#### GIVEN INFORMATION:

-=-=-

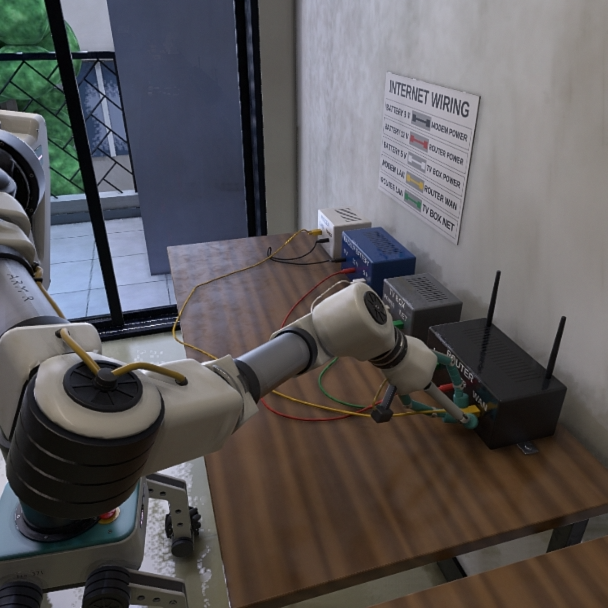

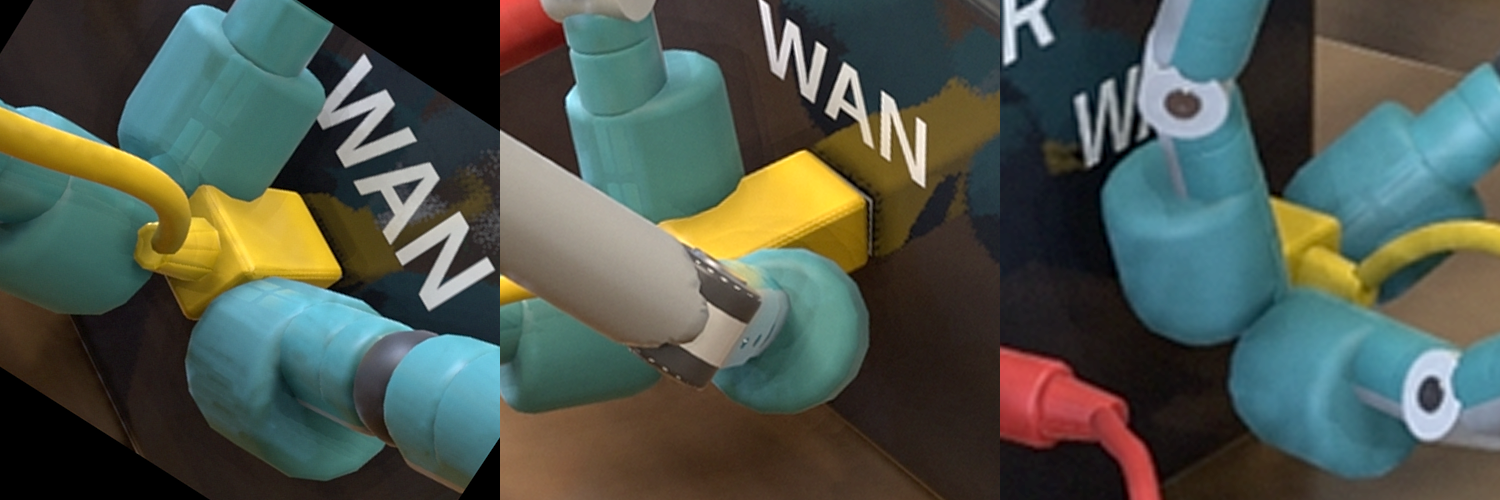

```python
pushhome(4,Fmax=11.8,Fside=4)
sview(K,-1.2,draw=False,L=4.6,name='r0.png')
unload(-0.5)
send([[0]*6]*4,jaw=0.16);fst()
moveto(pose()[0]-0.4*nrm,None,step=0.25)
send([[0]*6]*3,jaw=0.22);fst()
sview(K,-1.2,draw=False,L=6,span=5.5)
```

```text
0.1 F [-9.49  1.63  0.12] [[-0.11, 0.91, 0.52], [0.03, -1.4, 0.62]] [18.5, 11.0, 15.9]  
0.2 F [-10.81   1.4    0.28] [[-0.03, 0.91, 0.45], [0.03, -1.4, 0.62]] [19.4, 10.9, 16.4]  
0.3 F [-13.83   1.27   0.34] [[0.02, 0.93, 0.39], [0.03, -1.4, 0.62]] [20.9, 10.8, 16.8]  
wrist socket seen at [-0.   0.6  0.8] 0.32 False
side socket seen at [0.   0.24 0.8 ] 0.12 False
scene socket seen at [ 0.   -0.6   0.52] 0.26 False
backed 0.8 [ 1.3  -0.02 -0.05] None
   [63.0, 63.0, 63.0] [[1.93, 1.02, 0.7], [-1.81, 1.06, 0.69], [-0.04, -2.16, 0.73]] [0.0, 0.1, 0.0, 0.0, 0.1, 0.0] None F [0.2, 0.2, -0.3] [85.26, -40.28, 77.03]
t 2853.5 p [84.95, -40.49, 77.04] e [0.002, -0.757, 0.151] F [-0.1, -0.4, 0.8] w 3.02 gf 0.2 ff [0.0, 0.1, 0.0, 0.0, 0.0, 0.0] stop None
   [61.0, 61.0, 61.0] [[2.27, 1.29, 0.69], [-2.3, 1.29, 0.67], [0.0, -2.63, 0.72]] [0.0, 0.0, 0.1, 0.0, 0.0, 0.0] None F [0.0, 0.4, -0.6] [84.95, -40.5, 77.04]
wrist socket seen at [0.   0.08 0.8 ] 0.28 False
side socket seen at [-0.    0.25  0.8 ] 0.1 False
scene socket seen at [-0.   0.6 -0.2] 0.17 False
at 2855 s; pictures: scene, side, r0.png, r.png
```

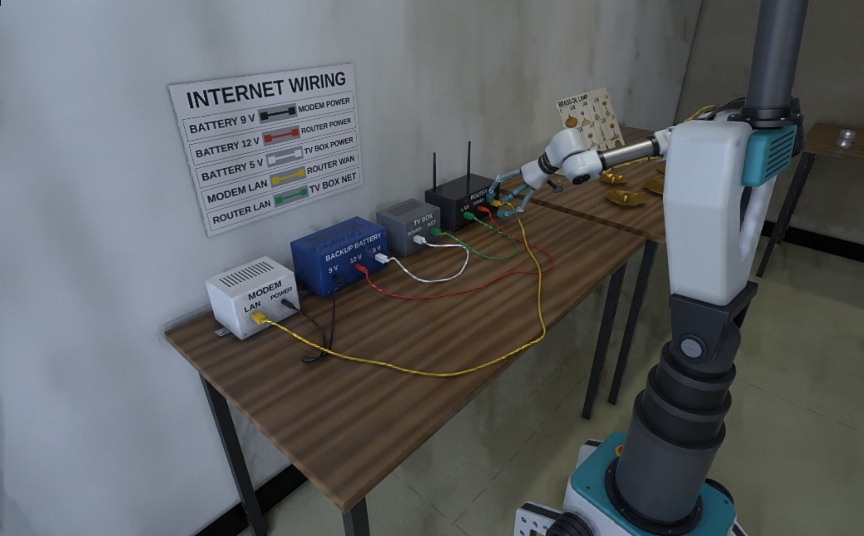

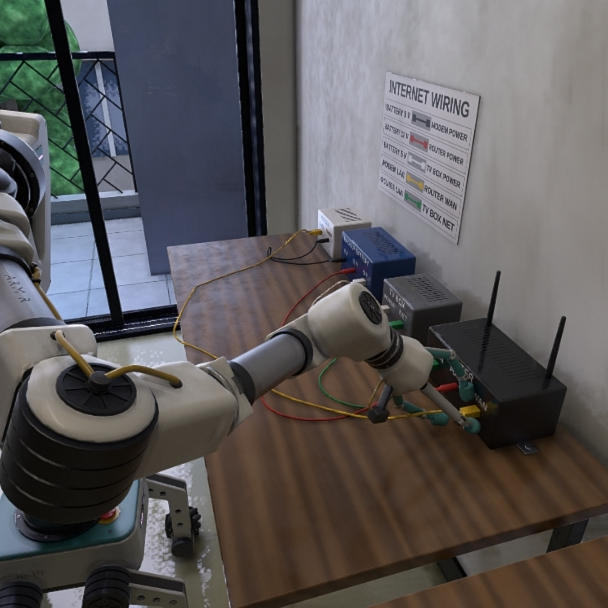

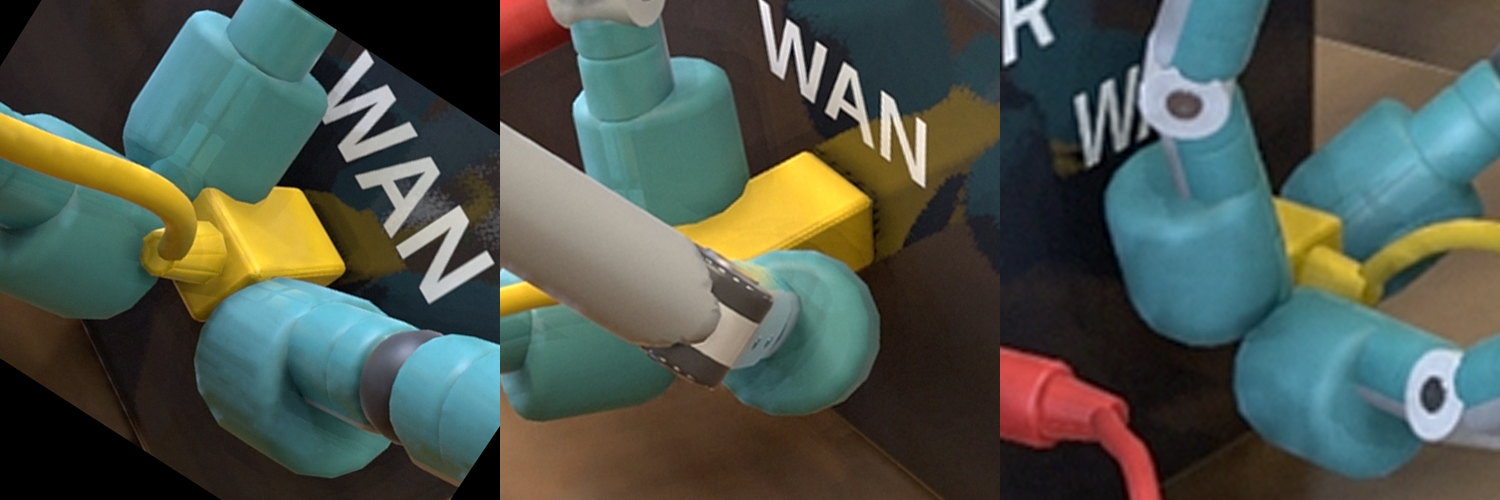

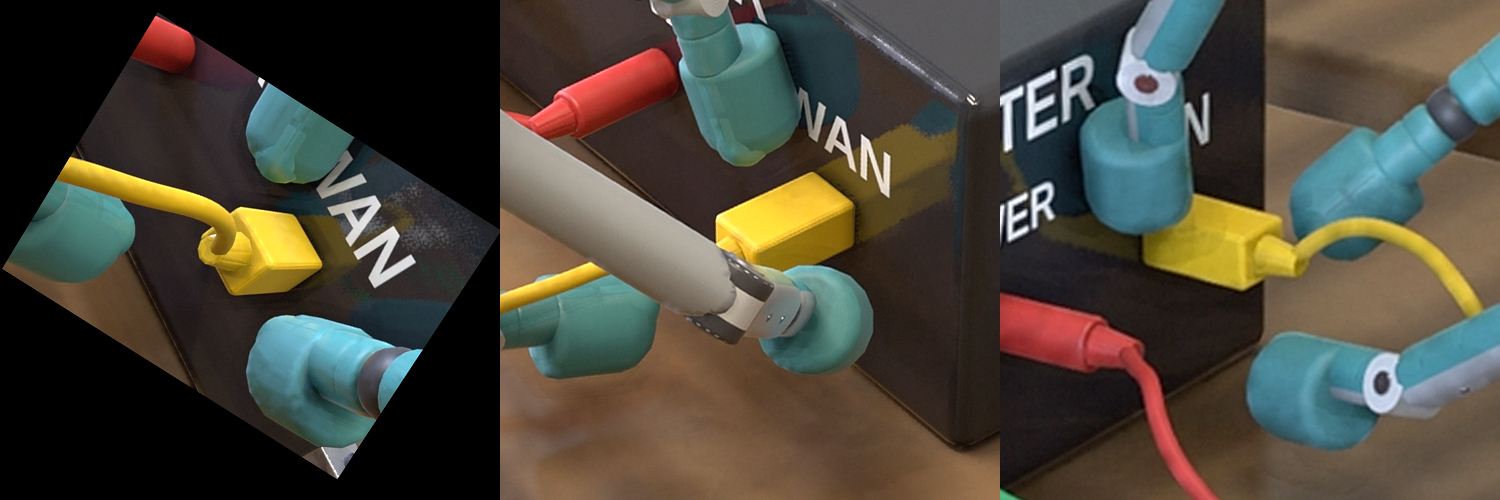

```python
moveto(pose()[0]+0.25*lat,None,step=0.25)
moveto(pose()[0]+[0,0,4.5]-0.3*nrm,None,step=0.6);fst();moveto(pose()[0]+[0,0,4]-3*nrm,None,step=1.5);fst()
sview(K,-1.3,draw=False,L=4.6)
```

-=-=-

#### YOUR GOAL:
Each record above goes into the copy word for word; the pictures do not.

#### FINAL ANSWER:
```python
pushhome(4,Fmax=11.8,Fside=4)
sview(K,-1.2,draw=False,L=4.6,name='r0.png')
unload(-0.5)
send([[0]*6]*4,jaw=0.16);fst()
moveto(pose()[0]-0.4*nrm,None,step=0.25)
send([[0]*6]*3,jaw=0.22);fst()
sview(K,-1.2,draw=False,L=6,span=5.5)
```

```text
0.1 F [-9.49  1.63  0.12] [[-0.11, 0.91, 0.52], [0.03, -1.4, 0.62]] [18.5, 11.0, 15.9]  
0.2 F [-10.81   1.4    0.28] [[-0.03, 0.91, 0.45], [0.03, -1.4, 0.62]] [19.4, 10.9, 16.4]  
0.3 F [-13.83   1.27   0.34] [[0.02, 0.93, 0.39], [0.03, -1.4, 0.62]] [20.9, 10.8, 16.8]  
wrist socket seen at [-0.   0.6  0.8] 0.32 False
side socket seen at [0.   0.24 0.8 ] 0.12 False
scene socket seen at [ 0.   -0.6   0.52] 0.26 False
backed 0.8 [ 1.3  -0.02 -0.05] None
   [63.0, 63.0, 63.0] [[1.93, 1.02, 0.7], [-1.81, 1.06, 0.69], [-0.04, -2.16, 0.73]] [0.0, 0.1, 0.0, 0.0, 0.1, 0.0] None F [0.2, 0.2, -0.3] [85.26, -40.28, 77.03]
t 2853.5 p [84.95, -40.49, 77.04] e [0.002, -0.757, 0.151] F [-0.1, -0.4, 0.8] w 3.02 gf 0.2 ff [0.0, 0.1, 0.0, 0.0, 0.0, 0.0] stop None
   [61.0, 61.0, 61.0] [[2.27, 1.29, 0.69], [-2.3, 1.29, 0.67], [0.0, -2.63, 0.72]] [0.0, 0.0, 0.1, 0.0, 0.0, 0.0] None F [0.0, 0.4, -0.6] [84.95, -40.5, 77.04]
wrist socket seen at [0.   0.08 0.8 ] 0.28 False
side socket seen at [-0.    0.25  0.8 ] 0.1 False
scene socket seen at [-0.   0.6 -0.2] 0.17 False
at 2855 s; pictures: scene, side, r0.png, r.png
```





```python
moveto(pose()[0]+0.25*lat,None,step=0.25)
moveto(pose()[0]+[0,0,4.5]-0.3*nrm,None,step=0.6);fst();moveto(pose()[0]+[0,0,4]-3*nrm,None,step=1.5);fst()
sview(K,-1.3,draw=False,L=4.6)
```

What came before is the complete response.